Рассвет. Дождь стихает. Мы движемся вперед. По сгорбленным фигурам, по землистым лицам я сужу, как утомлены люди. Несколько танков с десантом въезжают на утопающую в жидкой грязи поселковую окраину. Встречные китайцы изумлены: откуда взялись советские танки? Улыбаются радостно, машут нам шляпами, а японские солдаты убегают задами: пригнулись, испуганно оглядываются. Мы подсаживаемся на танки, едем какое-то время на броне, затем соскакиваем, ибо они останавливаются, — к машинам подбегает разведчик в развевающейся плащ-палатке, докладывает Карзанову:
— Товарищ полковник, японские части сосредоточены в крепости!
— На северо-восточной окраине?
— Так точно! А штаб японский в центре, в районе казарм. Наша разведка установила: штаб пехотной дивизии...
— Спасибо, разведчик, за сведения. Они пригодятся.
— Служу Советскому Союзу! — Разведчик гаркает так, что стоящие рядом вздрагивают.
Карзанов одобрительно смотрит на него:
— Иди к своим. Продолжайте выполнять задачу. — И уже как бы для себя произносит: — Ладно, будем действовать решительно. Коль забрались в берлогу... Может, и удастся склонить их к капитуляции? Двинем в штаб дивизии и предъявим ультиматум!
— А не встретят ли нас очередями? — спрашивает комбат.
— Рискнем, капитан... Посадите на танк двух-трех местных жителей, пусть покажут дорогу к штабу. Они наверняка ее знают...
Через переводчика спрашиваем, кто из толпы знает, где японский штаб. Дружно отвечают: «Знаем!» Отобрав трех наиболее расторопных китайцев, подсаживаем их на броню, трогаемся.

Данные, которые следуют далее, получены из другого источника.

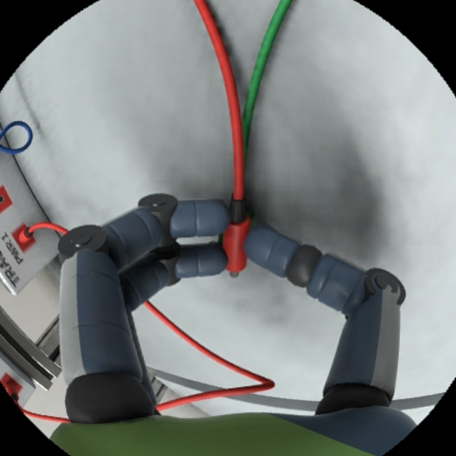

Петляем по кривым, грязным и узким улочкам. Возникает досадная заминка: один проводник говорит — надо ехать туда, второй — не туда, а сюда, третий — аж в противоположном направлении, спорят до хрипоты, машут кулаками и готовы передраться. Мы сперва огорчились: никто в точности не знает, куда ехать? Но оказалось: каждый предлагает кратчайший путь. Известно, однако: если знатоки берутся спорить между собой, кратчайший путь обернется длиннейшим, запутаннейшим. Поэтому комбат сказал спорщикам:
— Тихо! Кончайте базарить! — И, выбрав на свой взгляд самого толкового и внушающего доверие, ткнул в него пальцем: — Веди ты!

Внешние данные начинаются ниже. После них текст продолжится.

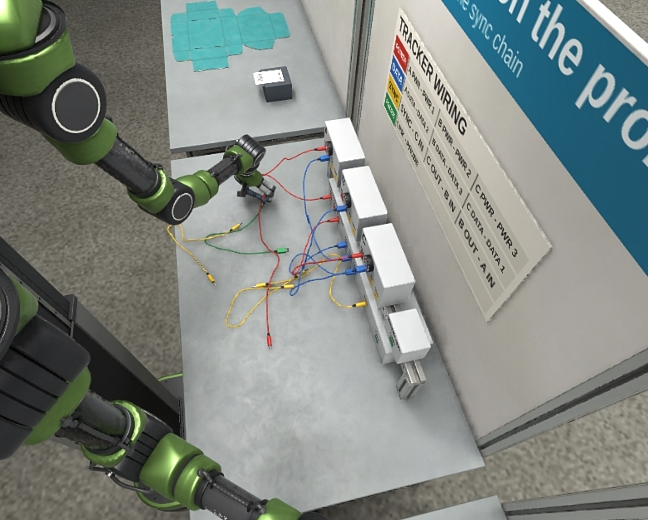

И капитан оказался прав: китаец повел танки и автомашины уверенно, точно. Вскоре мы подъехали к забору, опоясывавшему расположение дивизионного штаба: несколько зданий под черепичными крышами. У ворот часовые — мордастые, плохо побритые парни — в смятении: то ли оставаться, то ли убегать. Танки и автомашины притормаживают, десантники спрыгивают, подбегают к часовым, вырывают у них карабины. Полковник Карзанов, комбат и я, окруженные автоматчиками, проходим мимо поднявших руки часовых, пересекаем посыпанный желтым песком двор. В здании поднимаемся на второй этаж, отыскиваем кабинет командира дивизии. При виде нас из-за письменного стола поднимается полковник: несоразмерно длинное, бочкообразное туловище, на которое насажена — почти без шеи — шишкастая остриженная голова. Подрагивая ниточкой черных усиков, растерянно помаргивая, полковник уставился на нас. Карзанов сказал:
— Переводите: я командир передового советского отряда, мои войска блокировали части вверенной вам дивизии и ваш штаб, сопротивление бесполезно, предлагаю безоговорочно капитулировать!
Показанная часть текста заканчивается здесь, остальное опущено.